Assuming somewhat erratic behavior, doing fossil ci --ui, cancelling due to some issue, then running the sequence fossil stash save, ...

Those are very real possibilities and mimic my own tendency of...

... ready to check in ...
f diff -tk
... make local edits ...
f diff -tk
... repeat any number of times ...
f ci -m ...

The ci -ui feature would need to be able to cope with that, probably via adding a Refresh button which updates the diff view. We can't use a browser's Ctrl-R/F5 reload because tapping the PREVIEW button will1 perform a POST request (to render the ci message) and a browser will warn when trying to reload a POST-requested page.

This flow will then (unexpectedly?) drop the stored data, because of an unrelated ci on a different branch.

If we store the ci state in localStorage, as spendrift proposed, that problem seems to go away. It would give us a single central buffer for the ci info which we can clear when a ci is submitted or explicitly cancelled, but is otherwise persistent. We could alternately keep that stored data on per-current-branch basis, with the caveat that we could end up with storing a small amount of stale state for any length of time.

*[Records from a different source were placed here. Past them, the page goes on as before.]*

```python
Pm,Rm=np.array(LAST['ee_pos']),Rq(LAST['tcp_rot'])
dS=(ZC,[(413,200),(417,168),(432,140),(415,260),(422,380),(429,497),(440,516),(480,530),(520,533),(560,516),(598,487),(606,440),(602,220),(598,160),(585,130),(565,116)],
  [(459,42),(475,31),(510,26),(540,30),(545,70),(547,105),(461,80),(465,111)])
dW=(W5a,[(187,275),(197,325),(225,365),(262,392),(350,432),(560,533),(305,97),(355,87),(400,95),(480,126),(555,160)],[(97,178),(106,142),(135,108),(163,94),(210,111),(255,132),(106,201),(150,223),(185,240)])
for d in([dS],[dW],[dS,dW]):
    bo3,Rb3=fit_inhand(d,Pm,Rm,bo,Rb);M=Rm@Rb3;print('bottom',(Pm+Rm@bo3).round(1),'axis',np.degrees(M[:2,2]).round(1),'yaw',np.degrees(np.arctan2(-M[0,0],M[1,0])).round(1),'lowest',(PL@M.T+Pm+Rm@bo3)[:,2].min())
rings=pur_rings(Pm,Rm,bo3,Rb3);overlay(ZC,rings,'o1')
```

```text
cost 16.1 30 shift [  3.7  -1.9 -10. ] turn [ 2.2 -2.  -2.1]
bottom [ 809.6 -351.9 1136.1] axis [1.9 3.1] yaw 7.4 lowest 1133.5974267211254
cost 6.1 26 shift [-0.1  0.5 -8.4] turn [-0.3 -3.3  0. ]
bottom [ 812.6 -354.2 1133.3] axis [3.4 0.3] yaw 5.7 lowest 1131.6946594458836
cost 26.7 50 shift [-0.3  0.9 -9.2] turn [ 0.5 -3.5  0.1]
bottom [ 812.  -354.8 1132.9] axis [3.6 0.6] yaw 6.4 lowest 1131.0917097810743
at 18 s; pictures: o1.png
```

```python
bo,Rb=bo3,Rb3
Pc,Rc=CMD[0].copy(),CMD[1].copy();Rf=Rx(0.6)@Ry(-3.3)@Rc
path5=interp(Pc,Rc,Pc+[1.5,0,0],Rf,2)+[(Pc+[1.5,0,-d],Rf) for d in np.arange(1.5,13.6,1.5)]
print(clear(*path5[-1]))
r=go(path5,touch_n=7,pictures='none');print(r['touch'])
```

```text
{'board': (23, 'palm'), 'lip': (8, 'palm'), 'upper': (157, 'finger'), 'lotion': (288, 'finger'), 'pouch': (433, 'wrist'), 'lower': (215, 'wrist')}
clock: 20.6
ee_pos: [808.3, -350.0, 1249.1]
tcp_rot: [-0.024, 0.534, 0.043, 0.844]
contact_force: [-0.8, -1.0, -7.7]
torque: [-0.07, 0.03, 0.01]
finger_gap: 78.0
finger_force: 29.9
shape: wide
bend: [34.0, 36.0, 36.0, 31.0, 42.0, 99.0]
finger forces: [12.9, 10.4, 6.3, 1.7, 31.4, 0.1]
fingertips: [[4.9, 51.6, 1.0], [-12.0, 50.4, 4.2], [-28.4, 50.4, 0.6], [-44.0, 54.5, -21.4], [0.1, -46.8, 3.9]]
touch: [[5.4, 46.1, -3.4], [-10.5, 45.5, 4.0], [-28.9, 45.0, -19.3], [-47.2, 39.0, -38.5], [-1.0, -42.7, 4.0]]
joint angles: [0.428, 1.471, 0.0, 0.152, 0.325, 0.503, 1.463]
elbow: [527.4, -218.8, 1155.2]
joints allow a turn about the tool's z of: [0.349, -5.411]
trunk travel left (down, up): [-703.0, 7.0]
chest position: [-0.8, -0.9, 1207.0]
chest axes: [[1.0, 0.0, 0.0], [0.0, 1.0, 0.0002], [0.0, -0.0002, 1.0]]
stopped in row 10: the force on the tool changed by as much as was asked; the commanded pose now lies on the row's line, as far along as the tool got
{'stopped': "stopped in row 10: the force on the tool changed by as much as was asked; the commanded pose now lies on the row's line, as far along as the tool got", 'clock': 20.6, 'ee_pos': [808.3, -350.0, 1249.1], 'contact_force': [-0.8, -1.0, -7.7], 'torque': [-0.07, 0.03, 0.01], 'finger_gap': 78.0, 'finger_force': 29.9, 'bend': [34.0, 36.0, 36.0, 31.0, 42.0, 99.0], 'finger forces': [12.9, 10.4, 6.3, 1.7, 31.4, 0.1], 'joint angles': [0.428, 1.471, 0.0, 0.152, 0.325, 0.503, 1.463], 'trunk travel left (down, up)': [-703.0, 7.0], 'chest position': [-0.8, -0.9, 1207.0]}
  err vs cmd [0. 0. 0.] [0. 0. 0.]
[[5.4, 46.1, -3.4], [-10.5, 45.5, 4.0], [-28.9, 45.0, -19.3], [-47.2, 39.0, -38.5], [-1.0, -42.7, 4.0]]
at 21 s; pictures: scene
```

  1. ^ "will" = will hypothetically, based solely on current thinking and subject to change.

(10) By ronw on 2024-01-21 19:46:35 in reply to 5 [link] [source]

Just an observation from use of other tools, in this case, TortoiseGit, which is used by my employer.

TortoiseGit (and TortoiseSVN) have "Recent Log Messages", which lists the most recent several (don't recall how many) log messages entered, allowing selection.

My coworkers and I frequently use this feature, then edit the recalled message as needed.

So I have no doubt that some kind of recall feature would be appreciated and used. Multiple recall would be even more appreciated.